Why did the man ask the IPhone to marry him He was smoking weed

What's the difference between a hipster and a steaming pile of shit? Many things.

What do you get when you cross a Zebra with a Sheep? Hounded by a religious group for playing God.

a black guy, a handicap, a pervert, and a fat guy are sitting in at a booth in a bar... Your watching family guy

Man#1: Who's John? Man#2: John is John. Who else do you want him to be? Why do you ask stupid questions? Are you naturally this dumb? Do you like the questions I ask? Man#1: (Turns away as he is deeply offended by the man who rudely answered his question.)

roses are blue violets are red and just like you they're messed up in the head

A lawyer walks into a bar, and due to the repercussions of severe head trauma was never able to do so again.

your mom is so stupid that she is suffering from down's syndrome, and has a shorter life expectancy than normal people.

Why did the woman leave the kitchen. Its was her funeral

who likes to gets to get fisted A) sock puppets

hes climbing in your window, hes snatching your people up. Hes a fireman.

A Chinese, American, and German were all on the a boat sinking off the Border of the U.S. So the American called the U.S Coast Guard and they were rescued and taken to a nearby hospital. Two of the three members are still alive today and haunted by the memory of that day.

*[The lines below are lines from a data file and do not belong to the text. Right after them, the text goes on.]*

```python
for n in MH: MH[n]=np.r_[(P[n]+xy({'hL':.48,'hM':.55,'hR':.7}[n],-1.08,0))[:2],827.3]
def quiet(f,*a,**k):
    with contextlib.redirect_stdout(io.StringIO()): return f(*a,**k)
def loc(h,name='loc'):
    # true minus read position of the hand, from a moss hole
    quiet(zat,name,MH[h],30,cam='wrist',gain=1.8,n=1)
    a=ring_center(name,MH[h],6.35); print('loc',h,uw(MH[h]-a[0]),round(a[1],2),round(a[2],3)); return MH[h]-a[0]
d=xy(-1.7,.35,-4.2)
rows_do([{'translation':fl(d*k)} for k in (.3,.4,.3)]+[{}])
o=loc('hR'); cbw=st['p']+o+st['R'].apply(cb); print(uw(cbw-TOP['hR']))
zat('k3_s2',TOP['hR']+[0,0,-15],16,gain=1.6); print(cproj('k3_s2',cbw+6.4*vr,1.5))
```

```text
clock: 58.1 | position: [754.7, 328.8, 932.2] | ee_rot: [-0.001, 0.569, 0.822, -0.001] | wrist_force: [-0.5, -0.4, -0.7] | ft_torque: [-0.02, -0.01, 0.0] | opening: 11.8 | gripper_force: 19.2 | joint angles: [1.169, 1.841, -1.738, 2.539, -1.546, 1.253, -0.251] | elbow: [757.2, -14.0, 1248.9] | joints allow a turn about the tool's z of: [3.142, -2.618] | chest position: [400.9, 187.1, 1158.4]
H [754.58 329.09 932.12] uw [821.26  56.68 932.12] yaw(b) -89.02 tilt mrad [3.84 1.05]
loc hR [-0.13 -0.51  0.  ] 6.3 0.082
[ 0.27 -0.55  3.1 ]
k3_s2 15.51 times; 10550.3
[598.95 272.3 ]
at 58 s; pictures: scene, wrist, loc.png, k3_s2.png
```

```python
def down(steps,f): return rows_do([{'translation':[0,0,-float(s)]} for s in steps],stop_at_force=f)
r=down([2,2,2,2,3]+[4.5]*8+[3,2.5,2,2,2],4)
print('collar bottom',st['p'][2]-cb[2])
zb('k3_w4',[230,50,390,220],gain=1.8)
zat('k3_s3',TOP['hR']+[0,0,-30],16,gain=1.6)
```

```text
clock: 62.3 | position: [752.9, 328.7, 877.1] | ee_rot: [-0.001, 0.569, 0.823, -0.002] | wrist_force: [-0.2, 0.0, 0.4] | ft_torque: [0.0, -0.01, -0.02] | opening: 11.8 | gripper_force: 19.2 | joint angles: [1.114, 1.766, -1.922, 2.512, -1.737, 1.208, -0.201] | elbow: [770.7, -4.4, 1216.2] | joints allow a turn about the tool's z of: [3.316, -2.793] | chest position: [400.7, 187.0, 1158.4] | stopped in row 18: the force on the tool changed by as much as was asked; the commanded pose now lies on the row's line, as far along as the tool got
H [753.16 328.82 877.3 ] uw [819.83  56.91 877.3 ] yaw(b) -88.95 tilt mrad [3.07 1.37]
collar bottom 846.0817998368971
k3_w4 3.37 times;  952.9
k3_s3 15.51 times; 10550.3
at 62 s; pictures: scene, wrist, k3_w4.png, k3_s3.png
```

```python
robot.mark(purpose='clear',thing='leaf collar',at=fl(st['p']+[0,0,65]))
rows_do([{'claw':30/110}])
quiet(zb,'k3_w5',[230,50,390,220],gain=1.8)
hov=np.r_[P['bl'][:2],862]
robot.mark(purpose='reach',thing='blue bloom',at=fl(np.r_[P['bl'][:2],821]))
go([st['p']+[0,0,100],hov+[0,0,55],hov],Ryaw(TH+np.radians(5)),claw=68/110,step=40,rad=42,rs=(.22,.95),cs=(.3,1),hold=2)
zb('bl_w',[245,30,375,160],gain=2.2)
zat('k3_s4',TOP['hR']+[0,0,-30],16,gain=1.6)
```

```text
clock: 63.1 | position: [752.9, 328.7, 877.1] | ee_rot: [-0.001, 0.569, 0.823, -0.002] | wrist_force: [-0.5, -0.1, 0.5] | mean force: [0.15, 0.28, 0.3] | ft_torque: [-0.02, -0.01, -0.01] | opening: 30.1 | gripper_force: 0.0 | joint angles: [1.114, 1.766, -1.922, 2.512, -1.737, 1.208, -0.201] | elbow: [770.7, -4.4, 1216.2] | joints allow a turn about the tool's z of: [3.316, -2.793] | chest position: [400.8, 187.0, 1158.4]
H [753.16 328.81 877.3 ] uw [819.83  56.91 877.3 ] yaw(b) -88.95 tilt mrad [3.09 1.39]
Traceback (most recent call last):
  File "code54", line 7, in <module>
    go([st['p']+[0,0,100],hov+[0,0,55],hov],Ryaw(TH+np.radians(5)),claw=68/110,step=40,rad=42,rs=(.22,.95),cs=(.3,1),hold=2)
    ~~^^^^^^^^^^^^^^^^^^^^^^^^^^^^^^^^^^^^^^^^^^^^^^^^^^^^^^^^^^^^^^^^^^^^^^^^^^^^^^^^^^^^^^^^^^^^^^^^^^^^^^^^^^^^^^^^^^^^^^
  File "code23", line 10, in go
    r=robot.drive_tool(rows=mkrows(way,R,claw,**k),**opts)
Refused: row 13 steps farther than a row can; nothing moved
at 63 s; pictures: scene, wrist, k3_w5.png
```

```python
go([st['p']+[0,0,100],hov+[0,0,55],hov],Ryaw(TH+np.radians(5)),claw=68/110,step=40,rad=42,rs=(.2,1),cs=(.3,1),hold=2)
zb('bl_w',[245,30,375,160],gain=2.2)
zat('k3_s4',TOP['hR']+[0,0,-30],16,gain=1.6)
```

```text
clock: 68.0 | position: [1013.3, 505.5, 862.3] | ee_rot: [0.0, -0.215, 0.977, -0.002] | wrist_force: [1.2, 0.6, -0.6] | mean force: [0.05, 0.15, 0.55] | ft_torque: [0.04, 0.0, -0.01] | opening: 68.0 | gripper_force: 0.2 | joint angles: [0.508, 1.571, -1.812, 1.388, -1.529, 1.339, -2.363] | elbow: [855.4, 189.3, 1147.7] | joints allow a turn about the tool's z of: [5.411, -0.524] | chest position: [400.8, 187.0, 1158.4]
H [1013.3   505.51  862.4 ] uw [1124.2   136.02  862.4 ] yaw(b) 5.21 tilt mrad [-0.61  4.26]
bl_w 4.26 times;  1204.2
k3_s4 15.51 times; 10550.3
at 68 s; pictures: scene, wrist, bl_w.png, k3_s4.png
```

A bartender walks into a bar, and starts his shift.

Where does Charlie Sheen buy his clothes? Winners

A white man walks into a bar. He orders an alcoholic beverage, and thinks to himself, " that made me feel a lot better. He drives home in his Cadillac and takes a nice sleep until 7am, when he is supposed to work. He is an architect.

When Harry met Sally, she slapped him twice without reason, walked away and kept on with her day.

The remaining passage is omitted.